Wenige Stunden zuvor hatte die KP Venezuelas (PCV) ihre Unterstützung für Maduro erklärt. Einstimmig beschloß die eilig einberufene Nationalkonferenz, ein »kleiner Parteitag«, den amtierenden Staatschef als Kandidaten zu nominieren und würdigte die Verwurzelung des ehemaligen Busfahrers und Gewerkschafters in der Arbeiterklasse sowie dessen Leistungen in der internationalen Politik Venezuelas während seiner sechsjährigen Amtszeit als Außenminister. Maduro, der in Begleitung zahlreicher Minister in das Gebäude des PCV-Zentralkomitees gekommen war, beantwortete die Nominierung mit einer bewegenden Rede, in der er mit Tränen in den Augen unterstrich: »Ich bin nicht Chávez, ich bin ein Sohn von Chávez«. Er bat die Kommunisten um Unterstützung und moralische Begleitung, um den Aufbau des Sozialismus fortsetzen zu können und würdigte die »fast perfekte« Geschichte der PCV, der niemand Korruption oder Geschäfte zum Schaden des Landes vorwerfen können: »Jemanden einen Kommunisten zu nennen, bedeutet, ihn ehrlich und bescheiden zu nennen.«

* Aus: junge Welt, Dienstag, 12. März 2013


Chávez in die Ruhmeshalle

Venezuela: Volk soll über letzte Ruhestätte des verstorbenen Präsidenten abstimme

Von André Scheer **


Die Bevölkerung Venezuelas soll darüber abstimmen, ob der Körper des am 5. März verstorbenen Präsidenten Hugo Chávez in den Panteón Nacional, die Ruhmeshalle des Landes, überführt werden soll. Das kündigte der geschäftsführende Staatschef Nicolás Maduro am Sonntag (Ortszeit) an und griff damit eine Forderung von Unterstützern auf. Ein Antrag auf die dazu notwendige Verfassungsänderung soll am heutigen Dienstag in der Nationalversammlung eingebracht werden. Innerhalb von 30 Tagen muß dann ein Referendum stattfinden, in dem die Bevölkerung die Entscheidung zu ratifizieren hat. Es könnte also parallel zu den Präsidentschaftswahlen am 14. April durchgeführt werden.

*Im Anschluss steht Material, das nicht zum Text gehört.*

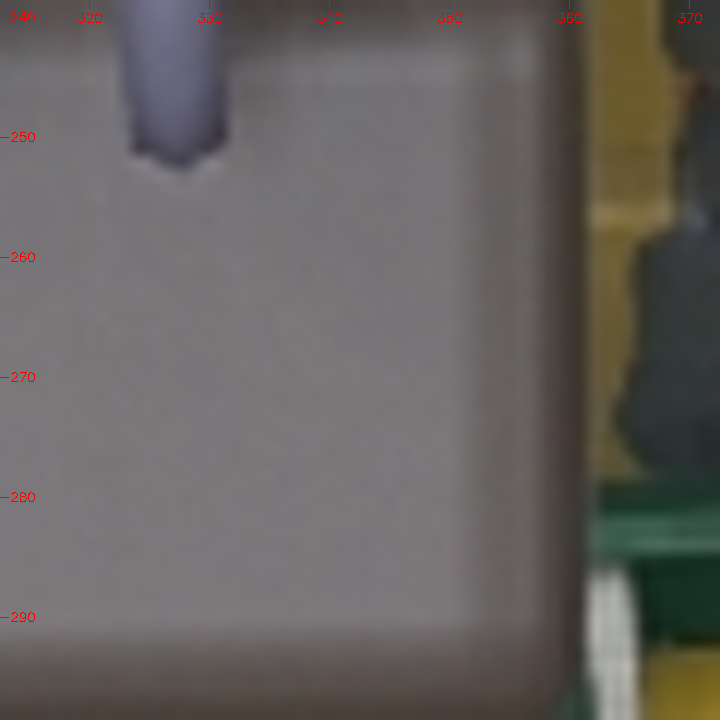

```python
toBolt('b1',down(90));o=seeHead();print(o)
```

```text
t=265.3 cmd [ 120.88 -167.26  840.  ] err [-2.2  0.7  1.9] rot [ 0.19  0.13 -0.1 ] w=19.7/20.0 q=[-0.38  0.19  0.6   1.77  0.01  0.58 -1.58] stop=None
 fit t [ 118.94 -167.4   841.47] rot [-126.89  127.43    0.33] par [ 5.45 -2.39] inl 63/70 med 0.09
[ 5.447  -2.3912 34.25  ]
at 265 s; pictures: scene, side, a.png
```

Bislang verhindert die Verfassung Venezuelas eine sofortige Überführung von Chávez in den Nationalpantheon. Artikel 187 erlaubt eine Bestattung dort erst 25 Jahre nach dem Tod einer Persönlichkeit. In der Ruhmeshalle ruhen bislang 179 Persönlichkeiten der venezolanischen Geschichte, unter anderem die Pianistin und Komponistin Teresa Carreño (1853–1917), der Schriftsteller und Staatspräsident Rómulo Gallegos (1884–1969), vor allem aber der Nationalheld Simón Bolívar und dessen Lehrer Simón Rodríguez. Auf diese spielt ein Ruf an, den die Anhänger des verstorbenen Staatschefs in den vergangenen Tagen prägten und der von Maduro aufgegriffen wurde: »Chávez in den Pantheon, an die Seite von Simón!«

Zunächst wird der Leichnam des Präsidenten am kommenden Freitag in das Militärgeschichtliche Museum von Caracas überführt. Die einstige »Bergkaserne« war am 4. Februar 1992, während des gescheiterten Aufstands gegen den damaligen Staatschef Carlos Andrés Pérez, Befehlsstand von Hugo Chávez. Hier soll der Körper aufgebahrt werden, bis dessen endgültiger Verbleib geklärt ist. So soll allen Trauernden die Gelegenheit gegeben werden, sich vom Präsidenten zu verabschieden.